AUTHOR=Ruan Yuwen , Chen Xiang , Zhang Xu , Chen Xun TITLE=Principal component analysis of photoplethysmography signals for improved gesture recognition JOURNAL=Frontiers in Neuroscience VOLUME=16 YEAR=2022 URL=https://www.frontiersin.org/journals/neuroscience/articles/10.3389/fnins.2022.1047070 DOI=10.3389/fnins.2022.1047070 ISSN=1662-453X ABSTRACT=

In recent years, researchers have begun to introduce photoplethysmography (PPG) signal into the field of gesture recognition to achieve human-computer interaction on wearable device.

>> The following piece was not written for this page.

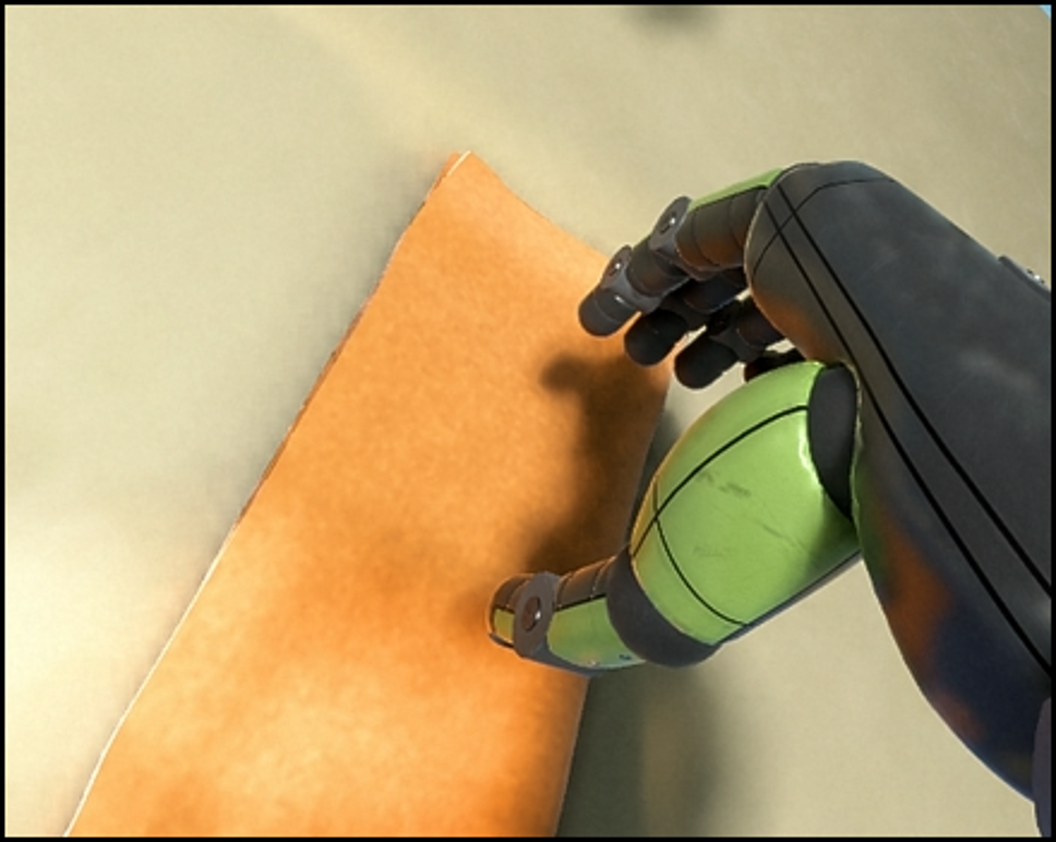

Unlike the signals used for traditional neural interface such as electromyography (EMG) and electroencephalograph (EEG), PPG signals are readily available in current commercial wearable devices, which makes it possible to realize practical gesture-based human-computer interaction applications. In the process of gesture execution, the signal collected by PPG sensor usually contains a lot of noise irrelevant to gesture pattern and not conducive to gesture recognition. Toward improving gesture recognition performance based on PPG signals, the main contribution of this study is that it explores the feasibility of using principal component analysis (PCA) decomposition algorithm to separate gesture pattern-related signals from noise, and then proposes a PPG signal processing scheme based on normalization and reconstruction of principal components. For 14 wrist and finger-related gestures, PPG data of three wavelengths of light (green, red, and infrared) are collected from 14 subjects in four motion states (sitting, walking, jogging, and running). The gesture recognition is carried out with Support Vector Machine (SVM) classifier and K-Nearest Neighbor (KNN) classifier. The experimental results verify that PCA decomposition can effectively separate gesture-pattern-related signals from irrelevant noise, and the proposed PCA-based PPG processing scheme can improve the average accuracies of gesture recognition by 2.35∼9.19%. In particular, the improvement is found to be more evident for finger-related (improved by 6.25∼12.13%) than wrist-related gestures (improved by 1.93∼5.25%). This study provides a novel idea for implementing high-precision PPG gesture recognition technology.